Coal plant (USGS.gov)

(USGS.gov)

Chemical engineers at Massachusetts Institute of Technology devised a lab-scale process that can more efficiently remove carbon dioxide from fossil-fuel emissions and work more readily with today’s power plants than current technologies. The team led by MIT’s Alan Hatton published its findings online earlier this month in the journal Energy and Environmental Science.

Current emission-control systems use scrubbers that harness amines, hydrocarbon and nitrogen compounds related to ammonia. In conventional systems, amines bind to CO2 in the plant’s emissions, with the CO2 released from the amines when heated in a separated chamber. The heat required in current scrubbing processes, however, can use as much as half of the power plant’s low-pressure steam, and fitting this technology into existing plants requires extensive renovations to the plant, often making the process economically unfeasible.

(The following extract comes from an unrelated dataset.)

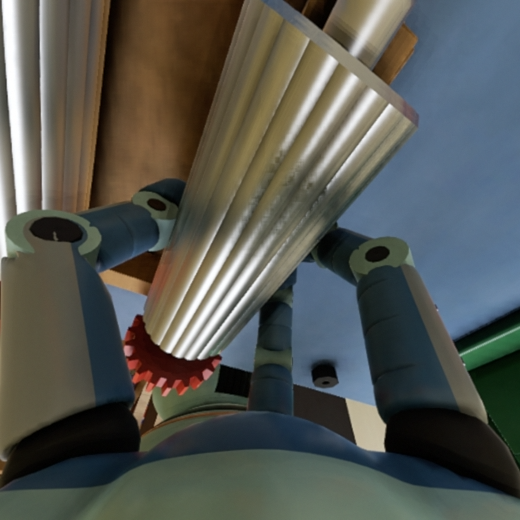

Hatton and colleagues developed an alternative process, which like the current process uses common and readily available amines to bind with the CO2, but instead removes the CO2 from the amines with an electrochemical method rather than steam. In the new process, amines are added at the top of the emission column, with the effluent gases rising from below. The amines bind with the CO2, and collect at the bottom of the column as a liquid.

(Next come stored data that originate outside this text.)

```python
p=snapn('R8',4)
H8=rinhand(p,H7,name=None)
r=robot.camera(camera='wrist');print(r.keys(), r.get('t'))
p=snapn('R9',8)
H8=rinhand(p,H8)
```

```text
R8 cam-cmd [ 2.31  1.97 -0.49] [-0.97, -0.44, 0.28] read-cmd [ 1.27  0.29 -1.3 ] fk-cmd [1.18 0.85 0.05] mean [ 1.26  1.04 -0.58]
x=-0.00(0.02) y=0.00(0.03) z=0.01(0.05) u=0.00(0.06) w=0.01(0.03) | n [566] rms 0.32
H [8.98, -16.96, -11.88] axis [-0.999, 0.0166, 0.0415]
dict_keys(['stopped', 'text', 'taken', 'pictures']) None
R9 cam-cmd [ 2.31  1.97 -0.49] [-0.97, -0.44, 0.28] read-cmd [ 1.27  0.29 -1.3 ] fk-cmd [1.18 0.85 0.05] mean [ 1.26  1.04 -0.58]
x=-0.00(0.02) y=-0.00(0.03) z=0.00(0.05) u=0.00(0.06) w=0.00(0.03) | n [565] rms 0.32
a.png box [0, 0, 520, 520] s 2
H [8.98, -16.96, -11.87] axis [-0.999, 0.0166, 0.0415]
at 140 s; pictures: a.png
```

To process the liquid compound, a charged metal electrode — the researchers tested copper — separates the CO2 from from the amines. The CO2 is released under pressure, and the amines can be recovered for reuse.

The MIT team ran simulation models and created a lab-scale model of the system, which suggest the alternative process is capable of  removing up to 90 percent of the CO2 from power plant emissions, a percentage comparable to current technologies. However, the alternative process takes about 25 percent of the plant’s generated energy to process the emissions, rather than the 40 percent required in current systems.

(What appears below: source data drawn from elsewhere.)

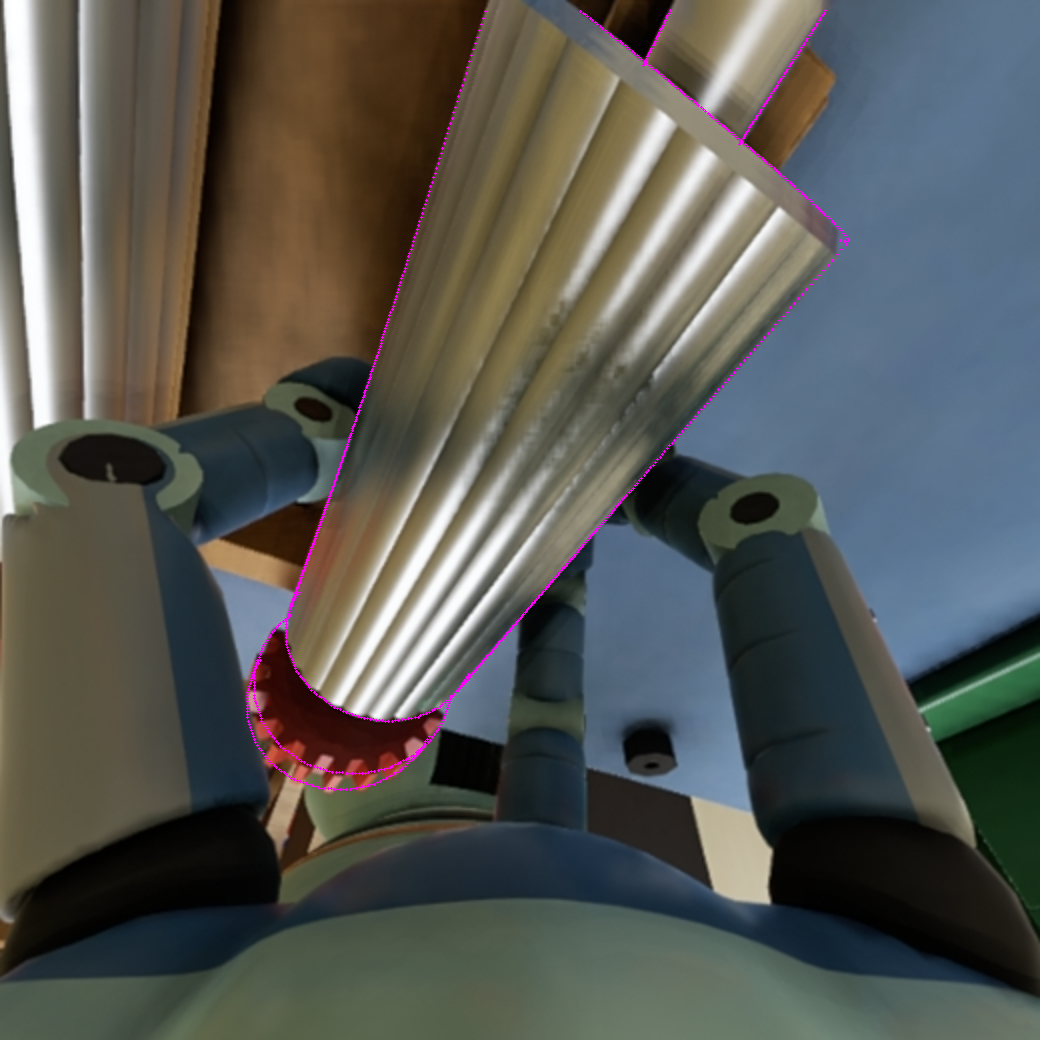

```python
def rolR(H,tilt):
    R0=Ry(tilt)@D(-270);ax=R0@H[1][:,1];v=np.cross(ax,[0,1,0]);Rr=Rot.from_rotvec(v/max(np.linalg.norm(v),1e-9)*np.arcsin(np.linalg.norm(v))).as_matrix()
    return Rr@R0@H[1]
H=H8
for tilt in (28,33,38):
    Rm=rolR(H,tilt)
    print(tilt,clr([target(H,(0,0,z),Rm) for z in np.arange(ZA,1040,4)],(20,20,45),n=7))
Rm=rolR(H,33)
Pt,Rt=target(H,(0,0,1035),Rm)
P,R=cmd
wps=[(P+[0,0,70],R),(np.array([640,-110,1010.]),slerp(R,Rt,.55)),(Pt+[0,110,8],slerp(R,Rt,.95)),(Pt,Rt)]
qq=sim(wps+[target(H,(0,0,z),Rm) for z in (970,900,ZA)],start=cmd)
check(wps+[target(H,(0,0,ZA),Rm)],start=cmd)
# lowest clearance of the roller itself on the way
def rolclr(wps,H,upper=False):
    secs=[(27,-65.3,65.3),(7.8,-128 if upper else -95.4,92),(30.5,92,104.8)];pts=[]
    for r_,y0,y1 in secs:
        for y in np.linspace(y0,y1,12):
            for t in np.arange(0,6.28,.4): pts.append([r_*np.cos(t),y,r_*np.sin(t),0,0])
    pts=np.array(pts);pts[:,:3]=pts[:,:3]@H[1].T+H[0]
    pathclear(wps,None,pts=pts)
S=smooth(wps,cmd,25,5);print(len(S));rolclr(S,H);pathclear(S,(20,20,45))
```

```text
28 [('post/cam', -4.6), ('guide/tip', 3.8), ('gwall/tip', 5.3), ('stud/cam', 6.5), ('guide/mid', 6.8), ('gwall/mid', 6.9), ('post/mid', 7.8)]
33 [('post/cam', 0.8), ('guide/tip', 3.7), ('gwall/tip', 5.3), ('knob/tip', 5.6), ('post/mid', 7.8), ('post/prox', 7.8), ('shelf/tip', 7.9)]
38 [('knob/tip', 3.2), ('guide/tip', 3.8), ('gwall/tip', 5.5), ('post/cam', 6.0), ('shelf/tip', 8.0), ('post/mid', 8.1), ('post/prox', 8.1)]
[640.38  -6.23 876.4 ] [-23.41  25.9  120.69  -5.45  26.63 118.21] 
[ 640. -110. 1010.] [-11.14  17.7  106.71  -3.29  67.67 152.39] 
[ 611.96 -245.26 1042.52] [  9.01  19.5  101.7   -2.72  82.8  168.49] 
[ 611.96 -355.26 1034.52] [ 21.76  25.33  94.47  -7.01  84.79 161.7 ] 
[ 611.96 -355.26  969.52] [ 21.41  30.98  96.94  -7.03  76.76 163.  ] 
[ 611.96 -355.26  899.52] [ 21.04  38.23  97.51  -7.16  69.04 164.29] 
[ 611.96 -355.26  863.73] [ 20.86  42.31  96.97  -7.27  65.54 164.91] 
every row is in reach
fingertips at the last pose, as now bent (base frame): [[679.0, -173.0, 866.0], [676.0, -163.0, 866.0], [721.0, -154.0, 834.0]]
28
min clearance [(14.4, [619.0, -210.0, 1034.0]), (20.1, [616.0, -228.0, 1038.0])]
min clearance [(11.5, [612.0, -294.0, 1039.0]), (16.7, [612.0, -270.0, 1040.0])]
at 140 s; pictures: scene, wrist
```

The alternative process is a modular system that can be added to current power plant without the extensive renovations required of current methods. The new process also requires electricity — the power plant’s product — to process the emissions. During peak-load periods, the process can be minimized to reduce the drain on the plant’s output.

In addition, the CO2 is released under pressure. If the emissions processing unit is used in a plant that is storing or sequestering the CO2, the pressurized form will make it easier to collect than current systems requiring a separate compressor.

Hatton and colleagues say the process can also be applied to other industries, such as cement,  that generate large amounts of CO2, since it does not require steam to separate the CO2 from emissions. The process could likewise remove CO2 from enclosed environments, such as submarines, where accumulations of the gas would be dangerous to human inhabitants.